40 Tysięcy Zmian – Inauguracja
marzec 16th, 2014 by MaydayWitam was na uroczystej inauguracji projektu 40 Tysięcy Zmian. Jego celem jest opracowanie niezależnego zestawu zasad, oraz zmian w fabule i modelach do Warhammera 40k, które to zmiany miałyby na celu rozwiązanie licznych problemów, na jakie nieprzerwanie narzekają gracze w ten system. Jako że od zawsze lubię robić wszystko po swojemu, a ciągłe bezproduktywne jojczenie na forach i napomknienia o tym, że „może wreszcie ktoś by coś z tym zrobił” tyleż mnie bawią, co nużą – uznałem, że będzie to dla mnie przedsięwzięcie ciekawsze niż sama gra w Czterdziestkę.
Na początek wypada, żebym zaznaczył – nie jestem żadnym weteranem jeśli chodzi o rozgrywkę Warhammera 40k. Główna przyczyna tego jest taka, że mnie ta strona produktu nie pociąga – jest moim zdaniem najmizerniejszym jego aspektem i zdanie to podzielają chyba wszyscy znani mi gracze. Do 40k przyciągnął mnie fluff i modelarstwo, a zostałem ze względu na to drugie (nie mając wcześniej z klejeniem i malowaniem praktycznie żadnego doświadczenia). O ile jednak od sceny turniejowej trzymam się z dala, to kwestie balansu, zróżnicowania i trudności gry (w najszerszym tego słowa znaczeniu) są moją pasją. I tak zrodził się w mojej głowie pomysł, by wyłamać się z trendu wiecznego narzekania na posunięcia GW i po prostu stworzyć coś samodzielnie.
Przede wszystkim chciałem wszystkich ostrzec – nie zamierzam silić się na oryginalność. Nie jest moim zamiarem wydanie produktu, który zawojuje rynek, zdewastuje konkurencję i pozmywa za was naczynia. Jeśli ostateczny skutek będzie taki, że po prostu będę miał wreszcie grę bitewną, w którą z satysfakcją będę mógł z bratem popykać na luzie przy domowym stole – mój cel będzie zrealizowany. Dlatego zamierzam garściami czerpać ze wszystkich rozwiązań, które mi się podobają we wszystkich istniejących już systemach.

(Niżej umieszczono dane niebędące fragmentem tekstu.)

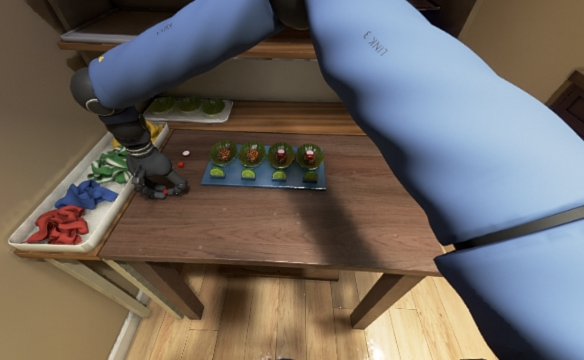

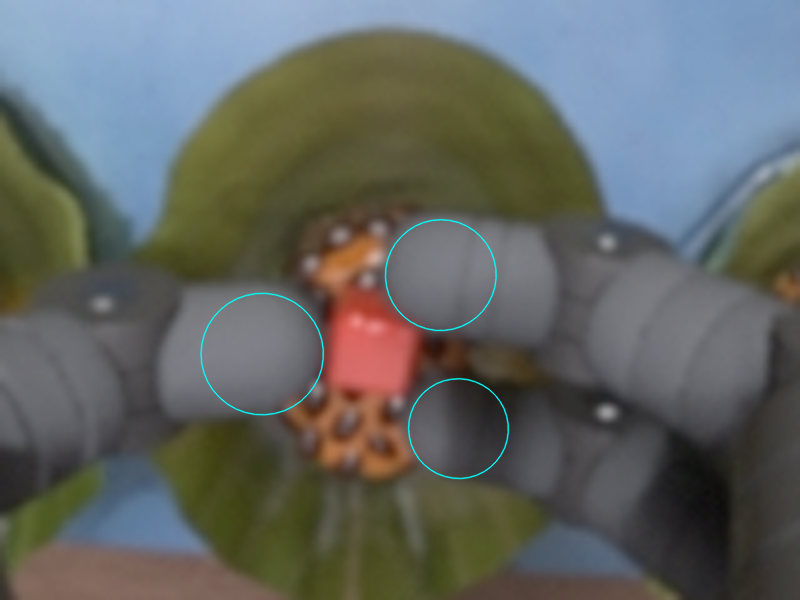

Co zatem zamierzam zmieniać? Otóż wszystko, ogólnie rzecz biorąc. Słowo „zmieniać” może nie do końca tu pasuje, ponieważ nie jestem gotowy w tym momencie samodzielnie dokonać zmian aspektu modelarskiego gry – a moim skromnym zdaniem te w kilku przypadkach są konieczne. Ale cóż – pomarzyć można, przedstawić kilka rysunków koncepcyjnych też można, a jak się zrobi jakieś dobre konwersje to i pochwalić się można. Wszystko jednak ma być tak zorganizowane, żeby każdy, kto będzie chciał poprzestać na modyfikacji jedynie zasad, mógł to śmiało uczynić bez szkody dla rozgrywki. Tak czy inaczej, w wypadkach, gdzie moje możliwości okażą się ograniczone, poprzestanę na przedstawianiu propozycji zmian, zamiast tych zmian istotnie dokonywać.
Cele, jakie postawiłem sobie do zrealizowania w projekcie 40 Tysięcy Zmian to:
- Zbalansowanie armii i poszczególnych jednostek. Ten aspekt najbardziej kuleje i narzekania na niego widać od zawsze. Tłumaczyć tu za dużo nie trzeba – koszt każdej jednostki powinien być idealnym odzwierciedleniem jej skuteczności na polu bitwy. Kombinacje zaś powinny wspierać nie siłę armii, a jej przystosowanie do poszczególnych taktyk preferowanych przez graczy.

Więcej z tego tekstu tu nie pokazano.